Por ejemplo, las personas con trisomía 18 (también conocida como síndrome de Edwards) tienen un cromosoma extra en el par 18. Existen reportes que asocian un quiste del plexo coroideo a la trisomía 18; un tercio de los fetos con trisomía 18 presentan un quiste del plexo coroideo, y en un 30 a un 50% de los fetos con esta trisomía pueden observarse quistes del plexo coroideo. El embrión puede heredar el cromosoma adicional de uno de sus padres, o el cromosoma adicional puede desarrollarse en el momento de la concepción. Esto provoca muchos problemas de salud, y varios fetos con trisomía 18 no sobreviven hasta el nacimiento debido a anomalías en los órganos.
En un pequeño porcentaje, los quistes pueden formarse en bebés con trisomía 18, lo que provoca diversos problemas neurológicos y de desarrollo.

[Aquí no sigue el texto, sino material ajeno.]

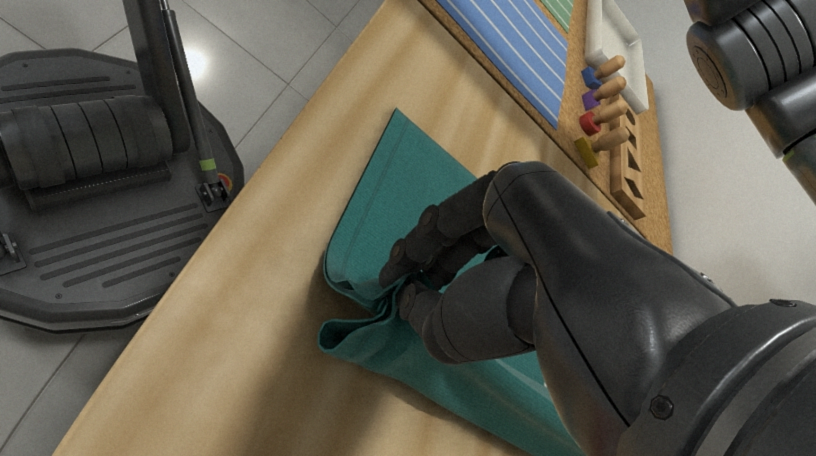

Cuando nos encontramos con quistes bilaterales (en los dos hemisferios) es especialmente importante revisar toda la morfología, ya que sabemos que en alrededor del 2% puede asociarse a la trisomía 18.

Manejo y Pronóstico
Si no se encuentran otras alteraciones estructurales o malformaciones al realizar la ecografía del segundo trimestre, es posible tranquilizarse y esperar al próximo control ecográfico para evaluación y control del quiste. Lo primero es hacer un estudio completo y exhaustivo del feto. Usualmente, se le realizará un examen ecográfico detallado de la anatomía fetal para revisar si existen otras anomalías. Si no existen otras anomalías, en la mayoría de los casos, no será necesario realizar otros estudios. El hallazgo de un quiste del plexo coroideo aislado no altera el manejo del embarazo.
Por lo general, un quiste del plexo coroideo no requiere tratamiento, ya que la mayoría de los quistes desaparecen por sí solos alrededor de la semana 28 de gestación. No suele causar ningún problema de salud y se resuelve por sí solo antes de que nazca el bebé. Los médicos consideran que los quistes del plexo coroideo forman parte de la variación humana normal.

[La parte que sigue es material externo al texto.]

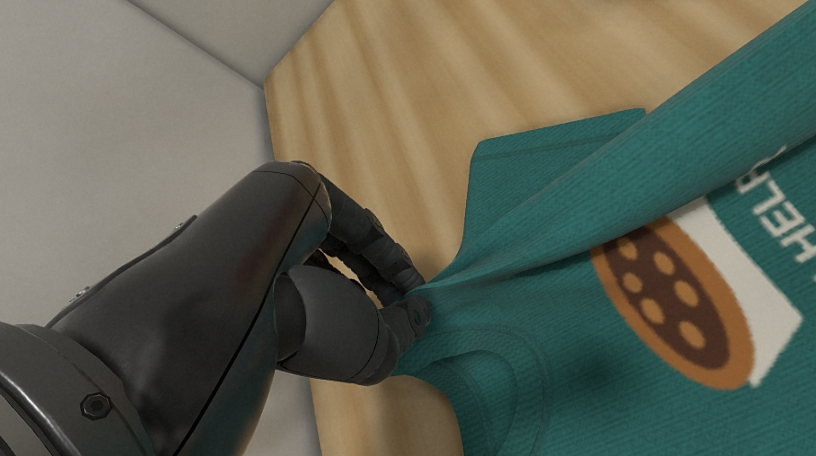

Un bebé sano con un quiste del plexo coroideo aislado es probable que se desarrolle con normalidad. Los estudios que han evaluado la evolución de niños con un número de cromosomas normal y diagnóstico de quistes del plexo coroideo no han demostrado diferencias en la función cerebral o motora o en el comportamiento. El control posterior del embarazo y del parto es el habitual; no requiere hacer más controles ni pruebas invasivas (tipo amniocentesis o biopsia corial), resonancias, etc.

Pruebas Adicionales
Cuando las mujeres están preocupadas por la posibilidad de que su bebé por nacer sufra trisomía 18, pueden consultar al médico para que les realice una prueba conocida como amniocentesis. Es una prueba en la que los médicos extraen líquido amniótico del útero con una aguja.

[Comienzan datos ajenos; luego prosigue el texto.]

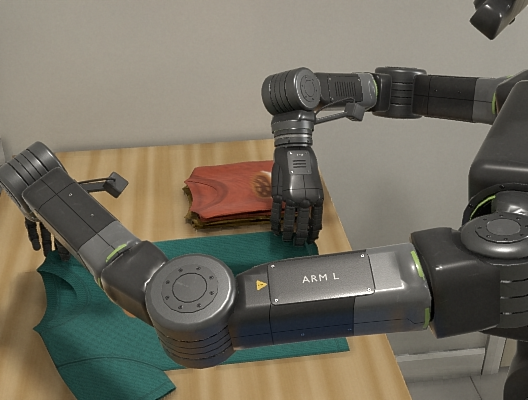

Para descartar la posibilidad de que el bebé tenga trisomía 18, el médico también puede realizar una prueba de alfafetoproteína (AFP), que examina los niveles de proteína en la sangre de la mujer. Los médicos suelen realizar la prueba de AFP en cualquier momento entre la semana 15 y la 20 del embarazo. Por lo general, se tarda alrededor de una o dos semanas en obtener los resultados. A diferencia de la amniocentesis, una prueba de AFP no conlleva riesgos adicionales. Los médicos suelen sugerir la prueba de AFP si creen que existe un mayor riesgo de que el feto sufra un trastorno congénito.
Un resultado anormal en una prueba puede aumentar las preocupaciones de las mujeres embarazadas. Sin embargo, si los médicos descubren un quiste del plexo coroideo, especialmente en un feto que se desarrolla normalmente y sin otras anomalías, las mujeres no deben preocuparse. Si se encuentra otra anomalía asociada, se le ofrecerá estudiar los cromosomas del feto. Su médico o partera le ayudarán a decidir el curso de acción.
Es importante recordar que el tamaño del quiste del plexo coroideo, por lo general, no es un factor determinante en su pronóstico.